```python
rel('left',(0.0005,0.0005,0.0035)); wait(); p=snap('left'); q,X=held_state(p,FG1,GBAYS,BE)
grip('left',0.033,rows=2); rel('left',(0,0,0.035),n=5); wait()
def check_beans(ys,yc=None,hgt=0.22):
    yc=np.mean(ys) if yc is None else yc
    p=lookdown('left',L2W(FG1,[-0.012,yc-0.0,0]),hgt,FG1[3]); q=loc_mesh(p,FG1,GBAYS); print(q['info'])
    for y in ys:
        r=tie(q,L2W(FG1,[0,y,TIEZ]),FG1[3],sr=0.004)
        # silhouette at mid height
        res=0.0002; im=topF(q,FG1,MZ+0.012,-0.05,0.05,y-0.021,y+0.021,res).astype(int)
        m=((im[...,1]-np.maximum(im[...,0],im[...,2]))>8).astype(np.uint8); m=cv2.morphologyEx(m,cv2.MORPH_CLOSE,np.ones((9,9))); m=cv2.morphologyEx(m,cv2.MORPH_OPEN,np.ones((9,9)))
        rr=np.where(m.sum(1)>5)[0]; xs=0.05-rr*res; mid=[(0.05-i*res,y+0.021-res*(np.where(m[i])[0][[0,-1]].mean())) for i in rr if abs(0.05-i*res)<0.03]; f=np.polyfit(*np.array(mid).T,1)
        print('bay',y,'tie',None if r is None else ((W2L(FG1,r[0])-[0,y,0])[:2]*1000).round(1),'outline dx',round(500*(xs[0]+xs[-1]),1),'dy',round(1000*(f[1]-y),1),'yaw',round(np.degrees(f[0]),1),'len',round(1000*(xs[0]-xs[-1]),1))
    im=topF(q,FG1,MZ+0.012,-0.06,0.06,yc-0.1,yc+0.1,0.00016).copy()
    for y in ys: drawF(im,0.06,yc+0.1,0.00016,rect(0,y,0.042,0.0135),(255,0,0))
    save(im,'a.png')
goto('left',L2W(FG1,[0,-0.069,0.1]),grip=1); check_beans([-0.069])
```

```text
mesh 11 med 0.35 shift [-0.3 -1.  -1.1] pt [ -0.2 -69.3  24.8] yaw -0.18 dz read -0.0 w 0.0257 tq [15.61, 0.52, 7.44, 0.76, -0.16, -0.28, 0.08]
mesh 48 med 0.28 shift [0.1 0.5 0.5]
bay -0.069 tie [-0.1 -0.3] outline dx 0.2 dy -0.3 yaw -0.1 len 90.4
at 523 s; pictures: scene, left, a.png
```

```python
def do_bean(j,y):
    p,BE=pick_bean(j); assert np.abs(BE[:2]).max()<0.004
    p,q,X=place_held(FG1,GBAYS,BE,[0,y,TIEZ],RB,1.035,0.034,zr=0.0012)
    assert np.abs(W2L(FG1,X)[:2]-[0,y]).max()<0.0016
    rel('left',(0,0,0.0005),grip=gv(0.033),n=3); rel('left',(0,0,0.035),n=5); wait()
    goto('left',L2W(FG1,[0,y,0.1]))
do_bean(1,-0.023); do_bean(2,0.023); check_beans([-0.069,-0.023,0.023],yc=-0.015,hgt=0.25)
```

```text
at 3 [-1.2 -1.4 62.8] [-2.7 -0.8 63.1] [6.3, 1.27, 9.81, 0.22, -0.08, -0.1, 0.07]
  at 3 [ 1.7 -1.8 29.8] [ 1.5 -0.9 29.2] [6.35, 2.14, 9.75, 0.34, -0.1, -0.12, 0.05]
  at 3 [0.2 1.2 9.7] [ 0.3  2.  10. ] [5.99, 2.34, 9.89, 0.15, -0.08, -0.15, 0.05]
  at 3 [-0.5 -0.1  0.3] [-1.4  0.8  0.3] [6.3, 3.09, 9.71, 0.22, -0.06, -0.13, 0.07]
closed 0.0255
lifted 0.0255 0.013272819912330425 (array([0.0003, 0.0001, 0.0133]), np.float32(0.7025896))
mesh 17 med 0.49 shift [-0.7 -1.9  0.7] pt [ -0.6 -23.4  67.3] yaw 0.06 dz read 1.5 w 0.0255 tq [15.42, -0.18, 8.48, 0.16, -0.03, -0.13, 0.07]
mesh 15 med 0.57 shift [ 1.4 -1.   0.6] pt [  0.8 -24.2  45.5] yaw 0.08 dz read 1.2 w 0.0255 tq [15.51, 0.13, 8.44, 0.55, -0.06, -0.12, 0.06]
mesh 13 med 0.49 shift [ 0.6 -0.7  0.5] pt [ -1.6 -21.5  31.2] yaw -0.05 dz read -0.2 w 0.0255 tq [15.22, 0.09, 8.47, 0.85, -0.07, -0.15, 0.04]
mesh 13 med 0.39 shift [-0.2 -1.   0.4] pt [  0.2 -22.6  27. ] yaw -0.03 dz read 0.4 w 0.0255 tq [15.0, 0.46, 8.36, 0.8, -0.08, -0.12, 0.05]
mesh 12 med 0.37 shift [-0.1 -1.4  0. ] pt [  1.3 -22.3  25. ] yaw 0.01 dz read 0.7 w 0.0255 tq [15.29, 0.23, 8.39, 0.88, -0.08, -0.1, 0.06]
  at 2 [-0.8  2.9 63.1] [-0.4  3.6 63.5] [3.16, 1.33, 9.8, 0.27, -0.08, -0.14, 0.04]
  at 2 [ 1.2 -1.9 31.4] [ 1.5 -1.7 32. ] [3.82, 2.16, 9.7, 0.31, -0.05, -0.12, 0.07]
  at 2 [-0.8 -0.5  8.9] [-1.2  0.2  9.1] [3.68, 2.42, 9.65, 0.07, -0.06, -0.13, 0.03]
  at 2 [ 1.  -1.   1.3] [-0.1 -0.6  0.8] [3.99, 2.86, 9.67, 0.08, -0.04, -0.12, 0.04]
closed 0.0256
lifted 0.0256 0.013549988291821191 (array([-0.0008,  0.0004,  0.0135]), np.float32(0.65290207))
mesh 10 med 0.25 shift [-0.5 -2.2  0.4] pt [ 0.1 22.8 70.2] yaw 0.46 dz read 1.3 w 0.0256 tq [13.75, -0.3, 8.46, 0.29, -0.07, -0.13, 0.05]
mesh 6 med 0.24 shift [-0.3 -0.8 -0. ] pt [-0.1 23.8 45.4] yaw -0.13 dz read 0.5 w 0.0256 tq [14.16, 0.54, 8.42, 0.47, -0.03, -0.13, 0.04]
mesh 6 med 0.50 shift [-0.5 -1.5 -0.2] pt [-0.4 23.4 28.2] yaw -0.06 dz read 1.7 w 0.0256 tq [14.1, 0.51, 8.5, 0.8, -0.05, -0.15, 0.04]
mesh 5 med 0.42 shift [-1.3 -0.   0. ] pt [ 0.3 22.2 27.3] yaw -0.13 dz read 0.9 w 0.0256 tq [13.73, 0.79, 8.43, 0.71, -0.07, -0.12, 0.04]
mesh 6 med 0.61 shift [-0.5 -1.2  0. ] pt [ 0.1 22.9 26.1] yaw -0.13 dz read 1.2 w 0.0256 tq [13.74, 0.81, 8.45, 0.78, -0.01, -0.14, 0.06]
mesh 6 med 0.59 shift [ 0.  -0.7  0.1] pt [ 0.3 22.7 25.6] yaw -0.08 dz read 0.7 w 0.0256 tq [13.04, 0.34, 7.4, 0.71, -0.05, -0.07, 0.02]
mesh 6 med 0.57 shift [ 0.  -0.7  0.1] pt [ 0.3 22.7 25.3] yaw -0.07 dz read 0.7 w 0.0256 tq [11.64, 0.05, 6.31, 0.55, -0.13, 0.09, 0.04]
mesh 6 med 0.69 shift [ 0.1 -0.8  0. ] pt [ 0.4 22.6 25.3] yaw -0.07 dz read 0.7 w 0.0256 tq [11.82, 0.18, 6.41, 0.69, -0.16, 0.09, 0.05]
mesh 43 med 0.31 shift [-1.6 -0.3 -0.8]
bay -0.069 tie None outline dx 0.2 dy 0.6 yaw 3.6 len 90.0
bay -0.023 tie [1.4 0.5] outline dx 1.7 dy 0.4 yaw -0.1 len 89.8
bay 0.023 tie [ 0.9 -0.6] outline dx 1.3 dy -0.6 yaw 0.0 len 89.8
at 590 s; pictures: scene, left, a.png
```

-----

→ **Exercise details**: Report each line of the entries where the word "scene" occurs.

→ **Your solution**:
at 523 s; pictures: scene, left, a.png
at 590 s; pictures: scene, left, a.png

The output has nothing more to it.